【北条・武田・上杉】関東三国志の始まり
戦国武将の領土変遷史⑦
「北条氏綱包囲網」により小弓公方への服属を選択

北条早雲が大森藤頼から奪い、その後北条氏の居城となった小田原城。天守閣は、昭和35年に復興されている。
小弓公方(おゆみくぼう)足利氏の成立により、古河公方と小弓公方の抗争が展開され、南関東の武家勢力はいずれかに属した。伊勢宗瑞と扇谷上杉氏はともに小弓方になり、それにより和睦が成立した。永正16年(1519)4月頃に宗瑞は隠居し、嫡男氏綱(うじつな)が家督を継ぐと、伊勢氏の本拠は小田原城になった。
またこの年初めに武田信虎(のぶとら)は新本拠として甲府(山梨県甲府市)の建設を開始し、同年末に移転した。この時までに国内の国衆を従え、城下町に居住させた。翌年に有力国衆(くにしゅう)の叛乱(はんらん)がみられ、これを鎮圧するも、翌大永元年(1521)には今川軍の侵攻を受け、信虎はこれを撃退。ようやく甲斐統一を遂げた。
大永3年、伊勢氏綱は名字を北条氏に改称し、山内・扇谷両上杉氏に敵対した。同4年から本格的な侵攻を展開し、武蔵江戸城(東京都千代田区)を攻略し、武蔵中部に進出した。このため両上杉氏は同盟し、さらに扇谷上杉氏は武田信虎とも同盟して、北条氏に対抗した。
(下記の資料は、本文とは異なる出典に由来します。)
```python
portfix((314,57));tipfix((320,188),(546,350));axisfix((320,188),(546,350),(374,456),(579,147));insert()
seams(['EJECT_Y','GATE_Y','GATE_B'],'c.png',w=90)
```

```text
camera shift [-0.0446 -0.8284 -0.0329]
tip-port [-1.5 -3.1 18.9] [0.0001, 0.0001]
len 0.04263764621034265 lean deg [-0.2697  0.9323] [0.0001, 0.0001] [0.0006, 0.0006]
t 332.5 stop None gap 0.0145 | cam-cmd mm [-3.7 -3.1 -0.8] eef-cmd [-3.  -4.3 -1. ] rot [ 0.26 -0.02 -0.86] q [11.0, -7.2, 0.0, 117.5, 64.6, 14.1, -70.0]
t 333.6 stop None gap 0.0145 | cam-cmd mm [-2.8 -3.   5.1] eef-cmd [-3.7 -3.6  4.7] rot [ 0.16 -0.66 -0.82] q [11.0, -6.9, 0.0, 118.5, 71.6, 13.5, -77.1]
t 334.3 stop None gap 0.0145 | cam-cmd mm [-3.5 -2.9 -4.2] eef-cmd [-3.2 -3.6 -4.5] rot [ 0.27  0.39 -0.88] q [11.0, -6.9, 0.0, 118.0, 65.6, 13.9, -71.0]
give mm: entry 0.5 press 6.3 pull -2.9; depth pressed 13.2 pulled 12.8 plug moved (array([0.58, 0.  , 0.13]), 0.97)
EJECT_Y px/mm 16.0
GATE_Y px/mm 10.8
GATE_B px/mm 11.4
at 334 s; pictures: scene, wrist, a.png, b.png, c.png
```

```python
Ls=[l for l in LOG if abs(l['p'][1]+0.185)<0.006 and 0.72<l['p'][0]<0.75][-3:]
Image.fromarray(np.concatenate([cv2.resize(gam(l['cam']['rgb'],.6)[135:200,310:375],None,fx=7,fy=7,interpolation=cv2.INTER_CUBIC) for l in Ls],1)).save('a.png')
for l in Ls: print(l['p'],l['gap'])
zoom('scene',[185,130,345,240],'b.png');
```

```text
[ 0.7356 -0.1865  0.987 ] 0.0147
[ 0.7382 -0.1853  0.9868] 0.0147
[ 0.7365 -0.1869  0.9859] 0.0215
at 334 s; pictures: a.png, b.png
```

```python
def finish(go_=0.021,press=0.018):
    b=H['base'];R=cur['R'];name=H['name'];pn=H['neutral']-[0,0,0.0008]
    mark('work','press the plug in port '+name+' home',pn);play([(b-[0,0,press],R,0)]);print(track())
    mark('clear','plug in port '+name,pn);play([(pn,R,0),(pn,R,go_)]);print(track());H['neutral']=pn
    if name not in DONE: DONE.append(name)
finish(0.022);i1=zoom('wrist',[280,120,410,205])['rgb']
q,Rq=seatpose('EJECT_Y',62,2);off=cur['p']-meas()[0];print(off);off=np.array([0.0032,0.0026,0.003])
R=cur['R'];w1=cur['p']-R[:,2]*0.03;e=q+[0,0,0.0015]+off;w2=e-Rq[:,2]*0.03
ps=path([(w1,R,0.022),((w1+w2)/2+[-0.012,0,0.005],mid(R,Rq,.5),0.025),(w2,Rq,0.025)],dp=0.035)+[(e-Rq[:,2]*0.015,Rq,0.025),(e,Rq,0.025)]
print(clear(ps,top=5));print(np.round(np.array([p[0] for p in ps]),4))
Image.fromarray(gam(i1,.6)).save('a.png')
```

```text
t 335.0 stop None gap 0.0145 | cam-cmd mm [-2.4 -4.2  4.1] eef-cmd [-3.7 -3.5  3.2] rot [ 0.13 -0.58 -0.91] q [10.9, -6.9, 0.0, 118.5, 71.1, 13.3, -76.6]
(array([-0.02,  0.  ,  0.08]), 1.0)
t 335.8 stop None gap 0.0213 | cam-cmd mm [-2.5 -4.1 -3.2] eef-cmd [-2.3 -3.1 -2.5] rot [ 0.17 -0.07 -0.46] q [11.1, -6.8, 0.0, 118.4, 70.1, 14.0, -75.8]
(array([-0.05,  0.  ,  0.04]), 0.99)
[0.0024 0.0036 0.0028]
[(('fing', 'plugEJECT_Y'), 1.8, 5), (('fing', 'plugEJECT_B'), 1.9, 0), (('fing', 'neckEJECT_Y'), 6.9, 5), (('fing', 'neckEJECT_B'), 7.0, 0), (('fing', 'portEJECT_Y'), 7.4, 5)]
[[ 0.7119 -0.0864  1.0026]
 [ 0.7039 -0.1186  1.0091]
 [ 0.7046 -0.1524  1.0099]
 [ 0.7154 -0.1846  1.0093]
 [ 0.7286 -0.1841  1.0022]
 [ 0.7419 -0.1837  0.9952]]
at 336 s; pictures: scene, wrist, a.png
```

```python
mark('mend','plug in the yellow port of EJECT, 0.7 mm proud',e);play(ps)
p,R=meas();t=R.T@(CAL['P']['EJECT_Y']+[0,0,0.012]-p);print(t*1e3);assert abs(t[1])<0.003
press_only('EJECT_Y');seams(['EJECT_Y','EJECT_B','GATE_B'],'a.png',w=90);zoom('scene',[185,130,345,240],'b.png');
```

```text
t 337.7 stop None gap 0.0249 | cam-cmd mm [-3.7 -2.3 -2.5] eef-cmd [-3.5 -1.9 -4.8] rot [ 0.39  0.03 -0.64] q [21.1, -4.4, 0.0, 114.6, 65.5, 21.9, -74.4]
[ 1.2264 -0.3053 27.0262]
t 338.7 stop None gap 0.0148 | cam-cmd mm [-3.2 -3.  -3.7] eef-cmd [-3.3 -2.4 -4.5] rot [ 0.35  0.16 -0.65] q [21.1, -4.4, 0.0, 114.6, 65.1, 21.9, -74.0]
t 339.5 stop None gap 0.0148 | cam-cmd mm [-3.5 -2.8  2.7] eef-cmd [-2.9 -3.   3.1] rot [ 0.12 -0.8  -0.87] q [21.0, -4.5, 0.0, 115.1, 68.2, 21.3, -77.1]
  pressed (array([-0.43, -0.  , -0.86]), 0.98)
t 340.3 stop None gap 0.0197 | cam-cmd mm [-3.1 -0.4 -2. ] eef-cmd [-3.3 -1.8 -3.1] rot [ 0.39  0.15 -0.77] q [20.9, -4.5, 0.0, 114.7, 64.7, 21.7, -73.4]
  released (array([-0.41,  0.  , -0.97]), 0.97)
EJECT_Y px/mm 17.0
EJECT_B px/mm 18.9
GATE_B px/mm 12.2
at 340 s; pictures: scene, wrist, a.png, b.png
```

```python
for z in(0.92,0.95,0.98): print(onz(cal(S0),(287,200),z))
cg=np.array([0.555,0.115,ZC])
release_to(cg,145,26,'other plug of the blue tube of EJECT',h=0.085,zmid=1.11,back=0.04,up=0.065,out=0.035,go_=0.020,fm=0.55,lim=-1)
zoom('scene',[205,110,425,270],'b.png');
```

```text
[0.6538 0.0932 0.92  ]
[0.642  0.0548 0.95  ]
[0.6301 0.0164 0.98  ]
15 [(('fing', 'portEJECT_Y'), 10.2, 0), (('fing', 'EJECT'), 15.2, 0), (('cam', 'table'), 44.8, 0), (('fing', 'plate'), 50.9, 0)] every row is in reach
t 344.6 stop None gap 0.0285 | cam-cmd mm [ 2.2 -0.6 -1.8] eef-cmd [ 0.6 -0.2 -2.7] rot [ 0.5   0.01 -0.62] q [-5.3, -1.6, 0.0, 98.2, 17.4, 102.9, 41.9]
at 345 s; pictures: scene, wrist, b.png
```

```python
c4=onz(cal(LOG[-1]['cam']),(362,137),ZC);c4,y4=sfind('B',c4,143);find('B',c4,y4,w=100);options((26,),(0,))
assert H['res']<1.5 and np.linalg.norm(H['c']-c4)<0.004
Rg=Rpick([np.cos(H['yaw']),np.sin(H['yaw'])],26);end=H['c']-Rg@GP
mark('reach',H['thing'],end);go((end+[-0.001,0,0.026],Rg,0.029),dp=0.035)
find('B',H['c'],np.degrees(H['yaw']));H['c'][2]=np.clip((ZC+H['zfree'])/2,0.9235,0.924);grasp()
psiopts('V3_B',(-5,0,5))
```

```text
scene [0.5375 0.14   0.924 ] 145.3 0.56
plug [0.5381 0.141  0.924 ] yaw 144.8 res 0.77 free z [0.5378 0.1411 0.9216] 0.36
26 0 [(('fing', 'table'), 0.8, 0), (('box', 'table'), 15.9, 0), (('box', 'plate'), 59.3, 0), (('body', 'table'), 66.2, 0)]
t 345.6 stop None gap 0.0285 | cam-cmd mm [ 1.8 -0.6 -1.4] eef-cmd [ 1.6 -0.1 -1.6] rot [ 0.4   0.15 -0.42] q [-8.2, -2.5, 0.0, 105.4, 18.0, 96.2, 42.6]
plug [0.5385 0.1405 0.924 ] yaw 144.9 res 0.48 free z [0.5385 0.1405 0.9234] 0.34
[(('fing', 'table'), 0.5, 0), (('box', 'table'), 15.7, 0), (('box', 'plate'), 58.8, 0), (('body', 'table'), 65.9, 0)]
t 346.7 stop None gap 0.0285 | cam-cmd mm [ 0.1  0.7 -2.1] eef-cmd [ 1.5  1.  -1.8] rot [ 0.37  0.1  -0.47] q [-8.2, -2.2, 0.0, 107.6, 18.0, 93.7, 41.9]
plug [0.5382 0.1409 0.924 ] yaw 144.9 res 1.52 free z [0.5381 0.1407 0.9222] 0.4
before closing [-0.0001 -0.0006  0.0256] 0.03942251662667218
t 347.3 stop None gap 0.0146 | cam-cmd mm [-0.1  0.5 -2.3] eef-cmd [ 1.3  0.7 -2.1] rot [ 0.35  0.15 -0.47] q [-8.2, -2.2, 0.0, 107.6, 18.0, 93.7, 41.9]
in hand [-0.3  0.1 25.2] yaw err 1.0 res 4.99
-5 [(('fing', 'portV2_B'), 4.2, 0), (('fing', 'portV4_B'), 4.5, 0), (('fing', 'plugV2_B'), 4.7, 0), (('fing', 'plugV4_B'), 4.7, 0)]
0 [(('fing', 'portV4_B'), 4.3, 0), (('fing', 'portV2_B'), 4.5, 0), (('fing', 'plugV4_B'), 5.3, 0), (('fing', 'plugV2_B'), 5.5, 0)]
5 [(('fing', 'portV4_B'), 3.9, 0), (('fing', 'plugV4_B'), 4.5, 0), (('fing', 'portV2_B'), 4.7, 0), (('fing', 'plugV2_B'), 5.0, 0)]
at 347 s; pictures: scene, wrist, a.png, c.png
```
氏綱と扇谷上杉氏は、ともに長尾為景(ながおためかげ)を味方にするべく接近するが、為景はいずれにも味方しなかった。同6年には小弓公方勢力も扇谷上杉氏に味方し、氏綱は周囲を敵対勢力に囲まれることになった。そのため氏綱は、あらためて小弓公方足利義明に服属した。これにより足利義明は、南関東6カ国を勢力下に置いた。
享禄元年(1528)から古河公方足利氏と山内上杉氏でともに内乱が展開し、同4年に、それぞれ足利晴氏(はるうじ)、上杉憲政(のりまさ)が勝利した。
その一方、北条氏綱と扇谷上杉氏・武田信虎の抗争が激化し、北条氏は両者の進軍をうけた。それに対して今川・北条両氏は、天文3年(1534)・同4年に甲斐に侵攻し、武田信虎と抗争した。また享禄3年から越後では長尾為景に対する守護上杉氏一族の叛乱が展開された。為景はこれを天文5年にようやく鎮圧している。